Full Fifth Circuit upholds Mississippi's lifetime voting ban for some felony convictions
Also: The Sixth Circuit tosses challenge to Tennessee's anti-drag law on standing grounds.
On Thursday, the full U.S. Court of Appeals for the Fifth Circuit upheld the constitutionality of a provision in Mississippi’s Constitution that is rooted in racism and bars those convicted of certain felonies from voting for life.
On a 13-6 vote, the conservative appeals court rejected the three-judge panel’s decision from last year holding that the ban violated the Eighth Amendment’s ban on cruel and unusual punishments.
Such lifetime bans have receded from the law, but they do remain. Mississippi is one of 15 states with some lifetime ban — although four of those states only have permanent bans for election-related offenses.
In Mississippi, convictions for “murder, rape, bribery, theft, arson, obtaining money or goods under false pretense, perjury, forgery, embezzlement or bigamy” all lead to lifetime disenfranchisement under Section 241 of the state’s Constitution. The only exceptions to the ban are if a covered individual is pardoned or if a bill is passed by a super-majority of both chambers re-enfranchising that person.

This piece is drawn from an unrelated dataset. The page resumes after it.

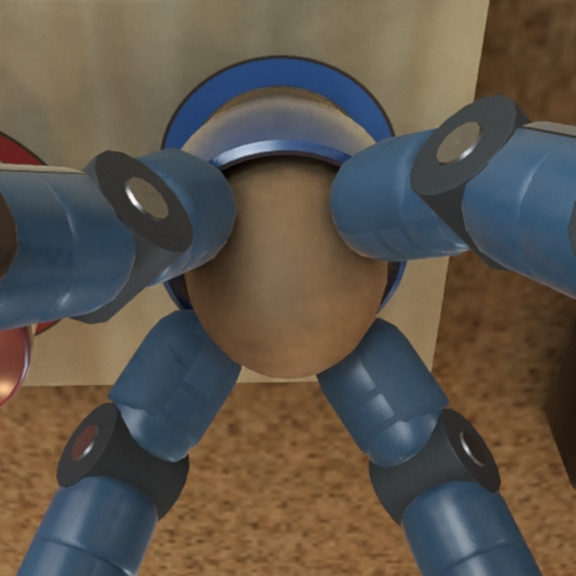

In addressing the constitutionality of such bans, Judge Edith Jones, a Reagan appointee, declared for 11 members of the conservative court what should be seen as a shocking admission of the shallow value the judges place on the protection of voting rights.
“An apt comparison may be drawn between disenfranchisement and occupational disbarment, which the Supreme Court has repeatedly upheld as a nonpunitive consequence of criminal convictions,” Jones wrote — equating losing a job with losing the right to vote.

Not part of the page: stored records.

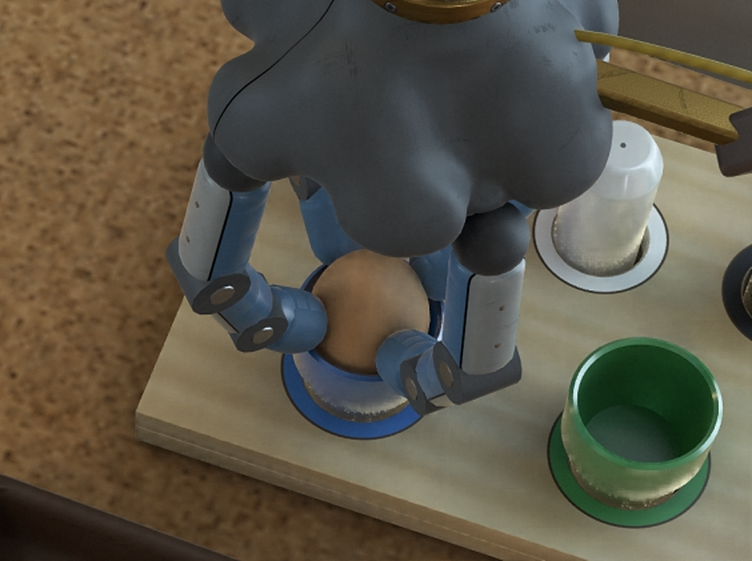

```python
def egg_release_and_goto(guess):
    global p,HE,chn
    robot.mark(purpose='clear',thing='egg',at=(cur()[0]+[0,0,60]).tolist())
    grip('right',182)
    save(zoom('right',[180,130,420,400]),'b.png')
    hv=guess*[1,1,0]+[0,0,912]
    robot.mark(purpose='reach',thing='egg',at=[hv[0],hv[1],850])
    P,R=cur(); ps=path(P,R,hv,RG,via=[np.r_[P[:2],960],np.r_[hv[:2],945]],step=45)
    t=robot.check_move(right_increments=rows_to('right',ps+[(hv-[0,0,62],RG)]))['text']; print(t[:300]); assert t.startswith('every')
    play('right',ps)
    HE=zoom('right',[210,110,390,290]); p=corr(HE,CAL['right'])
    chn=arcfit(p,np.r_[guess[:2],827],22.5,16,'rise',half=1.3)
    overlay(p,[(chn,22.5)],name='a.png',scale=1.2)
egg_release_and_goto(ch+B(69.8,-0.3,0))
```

This would be a horrifying statement from any judge. It is all the more appalling coming from a judge whose court’s jurisdiction includes Louisiana, Mississippi, and Texas — and whose historical jurisdiction during the 1960s Civil Rights movement included much of the deep South.
Compare that with a statement from the dissent, written by Judge James Dennis, a Clinton appointee, on behalf of 6 members of the court.

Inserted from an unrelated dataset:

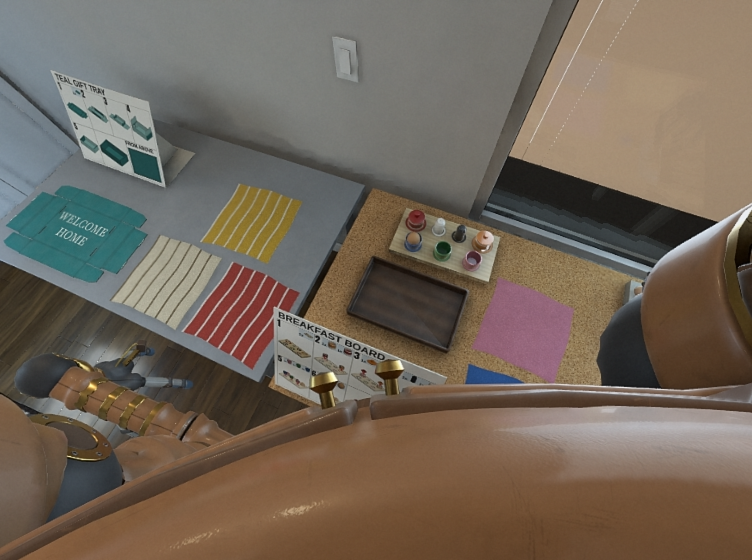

“Voting is the lifeblood of our democracy and the deprivation of the right to vote saps citizens of the ability to have a say in how and by whom they are governed,” he wrote. “Permanent denial of the franchise, then, is an exceptionally severe penalty, constituting nothing short of the denial of the democratic core of American citizenship.”
And yet, on Thursday, more than two-thirds of the Fifth Circuit — including one Biden appointee, Judge Irma Ramirez — OK’ed such a denial in Mississippi.
Going deeper
Jones wrote for the court that the Fifth Circuit’s decision was largely controlled by a 1974 U.S. Supreme Court case, Richardson v. Ramirez, which Jones called a “formidable obstacle” to plaintiffs’ challenge. In that case, then-Justice William Rehnquist upheld California’s disenfranchisement of three individuals who had completed serving prison sentences and parole for certain felony offenses in an equal protection challenge to the law. “Richardson cannot be minimized by these Plaintiffs and controls this case,” Jones declared, calling arguments to the contrary “feeble.”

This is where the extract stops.